Capital dividend account- The capital dividend account (CDA) is available only to certain private corporations resident in Canada. CDA is not an actual bank account or financial institution. It is a special, national, tax account of an corporation that fulfills the conditions. Certain receipts are credited to the capital dividend account, and when the corporation declares a dividend, or there is a deemed dividend on the redemption of shares, to the extent of the amount recorded in the capital dividend account, the corporation may elect that the dividend be a capital dividend.
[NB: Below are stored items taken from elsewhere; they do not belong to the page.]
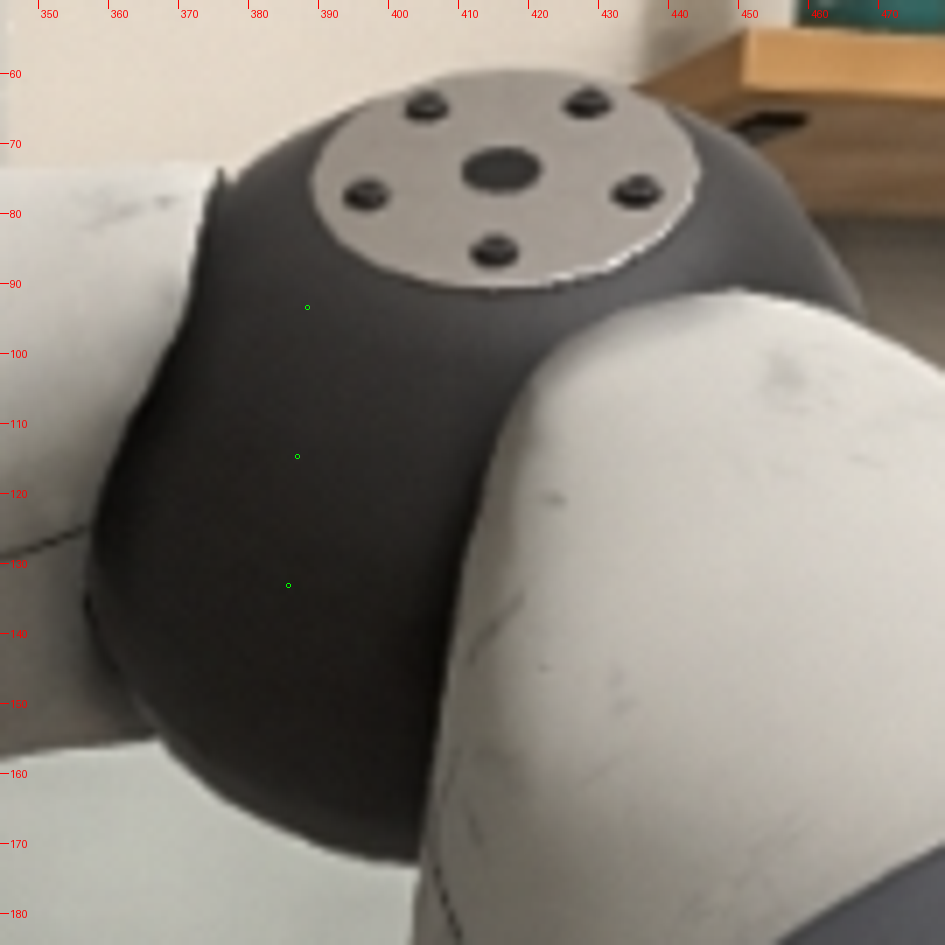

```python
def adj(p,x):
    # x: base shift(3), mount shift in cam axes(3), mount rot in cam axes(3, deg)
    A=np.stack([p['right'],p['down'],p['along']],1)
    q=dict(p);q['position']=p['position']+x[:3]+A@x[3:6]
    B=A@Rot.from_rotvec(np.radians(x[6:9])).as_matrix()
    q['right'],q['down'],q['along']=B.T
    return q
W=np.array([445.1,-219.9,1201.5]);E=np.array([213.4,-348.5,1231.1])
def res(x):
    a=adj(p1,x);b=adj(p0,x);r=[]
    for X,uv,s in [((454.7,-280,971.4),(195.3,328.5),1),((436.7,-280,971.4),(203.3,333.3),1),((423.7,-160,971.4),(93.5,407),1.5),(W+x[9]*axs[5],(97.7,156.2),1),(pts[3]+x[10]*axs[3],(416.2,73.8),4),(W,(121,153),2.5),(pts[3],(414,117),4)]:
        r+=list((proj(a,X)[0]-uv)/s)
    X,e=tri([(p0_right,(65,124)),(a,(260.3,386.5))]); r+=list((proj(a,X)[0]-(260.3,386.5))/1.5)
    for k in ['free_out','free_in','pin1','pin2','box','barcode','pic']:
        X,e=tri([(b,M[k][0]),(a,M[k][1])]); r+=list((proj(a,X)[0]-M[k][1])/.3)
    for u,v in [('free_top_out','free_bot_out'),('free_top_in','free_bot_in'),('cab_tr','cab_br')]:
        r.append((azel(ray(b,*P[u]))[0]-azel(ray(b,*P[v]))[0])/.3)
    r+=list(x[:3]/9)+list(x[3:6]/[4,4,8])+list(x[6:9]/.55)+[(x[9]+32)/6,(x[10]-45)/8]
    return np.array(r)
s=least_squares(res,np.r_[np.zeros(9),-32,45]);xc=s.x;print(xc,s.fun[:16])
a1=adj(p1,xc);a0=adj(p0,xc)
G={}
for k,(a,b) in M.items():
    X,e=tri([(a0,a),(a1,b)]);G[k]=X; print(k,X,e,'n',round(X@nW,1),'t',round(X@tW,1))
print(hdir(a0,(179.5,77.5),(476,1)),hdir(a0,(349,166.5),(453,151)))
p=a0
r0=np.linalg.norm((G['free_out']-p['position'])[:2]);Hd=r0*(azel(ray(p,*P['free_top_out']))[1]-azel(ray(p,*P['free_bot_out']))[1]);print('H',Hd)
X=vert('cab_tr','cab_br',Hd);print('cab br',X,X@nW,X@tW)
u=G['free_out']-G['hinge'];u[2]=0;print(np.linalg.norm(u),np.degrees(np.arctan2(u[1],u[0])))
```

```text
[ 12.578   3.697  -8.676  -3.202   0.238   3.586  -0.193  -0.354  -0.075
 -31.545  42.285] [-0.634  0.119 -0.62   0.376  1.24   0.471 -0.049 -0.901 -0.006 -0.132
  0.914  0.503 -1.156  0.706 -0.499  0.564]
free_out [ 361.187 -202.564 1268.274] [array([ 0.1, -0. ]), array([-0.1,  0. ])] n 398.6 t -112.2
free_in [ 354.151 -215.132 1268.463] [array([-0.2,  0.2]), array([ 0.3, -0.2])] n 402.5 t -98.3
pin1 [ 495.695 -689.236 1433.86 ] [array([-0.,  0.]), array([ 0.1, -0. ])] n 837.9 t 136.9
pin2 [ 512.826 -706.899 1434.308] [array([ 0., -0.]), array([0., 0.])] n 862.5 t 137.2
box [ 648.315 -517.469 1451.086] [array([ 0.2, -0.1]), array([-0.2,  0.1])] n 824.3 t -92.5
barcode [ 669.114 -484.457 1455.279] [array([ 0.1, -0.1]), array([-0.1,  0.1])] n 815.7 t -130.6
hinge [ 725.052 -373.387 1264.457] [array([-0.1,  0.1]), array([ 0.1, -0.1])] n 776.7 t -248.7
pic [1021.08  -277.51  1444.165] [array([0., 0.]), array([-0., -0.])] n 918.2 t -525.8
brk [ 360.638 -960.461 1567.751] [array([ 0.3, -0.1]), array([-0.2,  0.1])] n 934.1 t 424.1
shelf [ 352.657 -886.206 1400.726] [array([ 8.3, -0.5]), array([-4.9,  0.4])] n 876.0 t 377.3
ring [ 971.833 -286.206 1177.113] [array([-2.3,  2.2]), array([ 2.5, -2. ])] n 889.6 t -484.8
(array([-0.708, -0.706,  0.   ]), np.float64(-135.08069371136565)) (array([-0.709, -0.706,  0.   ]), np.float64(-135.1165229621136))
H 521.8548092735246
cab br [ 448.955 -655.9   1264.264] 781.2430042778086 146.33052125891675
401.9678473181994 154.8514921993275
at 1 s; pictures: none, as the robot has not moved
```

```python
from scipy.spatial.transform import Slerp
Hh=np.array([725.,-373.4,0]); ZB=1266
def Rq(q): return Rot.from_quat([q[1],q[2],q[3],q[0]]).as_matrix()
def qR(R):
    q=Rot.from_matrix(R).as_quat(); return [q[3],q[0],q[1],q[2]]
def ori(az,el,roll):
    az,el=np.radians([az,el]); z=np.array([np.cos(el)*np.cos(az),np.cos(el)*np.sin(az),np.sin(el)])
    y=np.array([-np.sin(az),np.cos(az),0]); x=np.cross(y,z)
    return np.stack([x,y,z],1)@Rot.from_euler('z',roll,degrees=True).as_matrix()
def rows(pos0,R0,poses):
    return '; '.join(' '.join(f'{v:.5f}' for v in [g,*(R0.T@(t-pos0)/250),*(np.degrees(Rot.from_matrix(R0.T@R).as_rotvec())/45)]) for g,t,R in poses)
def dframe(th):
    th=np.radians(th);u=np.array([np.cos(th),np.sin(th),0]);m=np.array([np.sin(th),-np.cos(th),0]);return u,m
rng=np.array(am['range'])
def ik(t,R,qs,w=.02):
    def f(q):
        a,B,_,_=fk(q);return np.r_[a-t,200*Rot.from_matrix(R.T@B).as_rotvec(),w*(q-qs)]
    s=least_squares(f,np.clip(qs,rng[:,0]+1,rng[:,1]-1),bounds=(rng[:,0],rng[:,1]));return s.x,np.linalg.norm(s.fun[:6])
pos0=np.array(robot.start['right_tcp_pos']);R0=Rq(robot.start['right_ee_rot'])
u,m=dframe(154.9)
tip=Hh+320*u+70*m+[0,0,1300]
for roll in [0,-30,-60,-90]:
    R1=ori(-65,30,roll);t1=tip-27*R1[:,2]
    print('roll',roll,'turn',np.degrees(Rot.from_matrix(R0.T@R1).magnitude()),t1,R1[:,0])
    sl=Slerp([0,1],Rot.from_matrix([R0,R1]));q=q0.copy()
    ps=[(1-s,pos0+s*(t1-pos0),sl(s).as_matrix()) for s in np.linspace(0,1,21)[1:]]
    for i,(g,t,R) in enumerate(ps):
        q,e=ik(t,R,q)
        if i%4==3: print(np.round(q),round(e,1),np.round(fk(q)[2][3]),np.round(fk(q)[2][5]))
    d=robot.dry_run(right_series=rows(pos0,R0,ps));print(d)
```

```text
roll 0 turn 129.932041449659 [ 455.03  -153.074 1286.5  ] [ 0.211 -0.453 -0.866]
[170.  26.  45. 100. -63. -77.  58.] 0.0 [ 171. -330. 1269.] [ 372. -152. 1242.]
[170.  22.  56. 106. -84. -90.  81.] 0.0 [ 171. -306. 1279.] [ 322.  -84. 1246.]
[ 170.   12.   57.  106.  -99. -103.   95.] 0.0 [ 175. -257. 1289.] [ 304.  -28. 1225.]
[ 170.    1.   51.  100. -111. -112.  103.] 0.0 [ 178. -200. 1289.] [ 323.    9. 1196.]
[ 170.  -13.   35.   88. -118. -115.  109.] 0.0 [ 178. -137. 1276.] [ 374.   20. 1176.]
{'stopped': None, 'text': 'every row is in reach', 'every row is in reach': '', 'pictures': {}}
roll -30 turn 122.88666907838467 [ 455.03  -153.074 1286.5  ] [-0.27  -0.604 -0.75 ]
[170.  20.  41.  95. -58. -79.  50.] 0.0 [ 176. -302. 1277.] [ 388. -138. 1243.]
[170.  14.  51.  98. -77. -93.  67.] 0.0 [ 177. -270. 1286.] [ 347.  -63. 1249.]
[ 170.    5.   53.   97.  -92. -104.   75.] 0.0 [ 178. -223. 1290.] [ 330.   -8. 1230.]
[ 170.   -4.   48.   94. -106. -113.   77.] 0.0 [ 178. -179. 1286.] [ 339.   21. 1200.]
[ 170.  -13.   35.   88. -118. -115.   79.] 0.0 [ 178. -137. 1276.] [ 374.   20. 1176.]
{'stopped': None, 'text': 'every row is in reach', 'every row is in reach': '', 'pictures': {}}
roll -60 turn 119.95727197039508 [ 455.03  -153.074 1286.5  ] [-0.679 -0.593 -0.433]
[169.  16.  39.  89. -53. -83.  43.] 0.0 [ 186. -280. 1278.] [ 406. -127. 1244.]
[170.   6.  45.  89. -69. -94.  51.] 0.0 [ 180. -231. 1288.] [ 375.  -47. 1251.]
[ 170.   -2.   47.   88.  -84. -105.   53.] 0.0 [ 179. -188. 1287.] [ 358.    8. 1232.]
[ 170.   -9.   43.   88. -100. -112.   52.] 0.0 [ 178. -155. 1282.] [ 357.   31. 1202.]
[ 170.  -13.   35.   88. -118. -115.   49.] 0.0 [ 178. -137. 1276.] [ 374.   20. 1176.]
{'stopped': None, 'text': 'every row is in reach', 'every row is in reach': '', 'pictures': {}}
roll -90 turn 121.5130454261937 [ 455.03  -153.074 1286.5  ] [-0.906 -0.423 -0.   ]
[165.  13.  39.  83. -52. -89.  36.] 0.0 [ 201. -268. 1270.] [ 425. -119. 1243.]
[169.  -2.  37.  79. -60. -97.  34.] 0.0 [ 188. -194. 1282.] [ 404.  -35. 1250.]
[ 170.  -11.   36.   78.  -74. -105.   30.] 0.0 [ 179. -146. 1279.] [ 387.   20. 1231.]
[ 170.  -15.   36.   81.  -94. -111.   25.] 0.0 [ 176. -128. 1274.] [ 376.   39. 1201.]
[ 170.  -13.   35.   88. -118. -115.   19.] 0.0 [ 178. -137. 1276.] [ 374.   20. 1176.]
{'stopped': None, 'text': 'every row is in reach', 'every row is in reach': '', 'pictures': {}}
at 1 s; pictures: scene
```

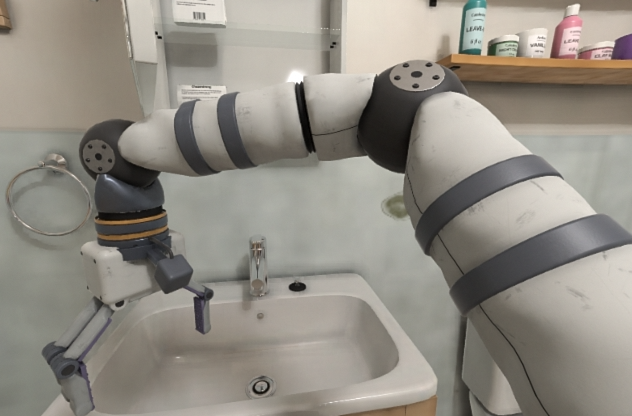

Capital dividend will be received tax- free by the recipient shareholder [1].


The terms determining whether a corporation qualifies for a CDA[2]:

  • the corporation must be a Canadian, and private corporation throughout at least one taxation year;
  • the corporation must obtain certain tax-free income, such as the non-taxable portion of capital gains accured while the corporation was a CCPC (Canadian Controlled Private Corporation), and realized by the corporation (net of the non-allowable portion of any capital losses), capital dividends received by the corporation, tax free amounts received by the corporation on the sale of “eligible capital property”. The mortality gain on life insurance proceeds received by the corporation as a beneficiary.


As Guglielmo Maisto writes: "The most relevant components of Capital Dividend Account are[3]:

  • the tax free portion (currently 50%) of any capital gains net of capital losses earned by the corporation;
  • net life insurance proceeds recieved by the corporation
  • capital dividends are recieved by the corporation from other private corporations.

While capital dividends are a useful tax advantage, they cannot be paid by public corporations, and the classification is of little import to foreign shareholders given that Canadian withholding tax applies to both, taxable dividends, and capital dividends."

Account credit

The CDA credit is the aggregated of every certain receipts, minus capital dividends paid by the corporation[4].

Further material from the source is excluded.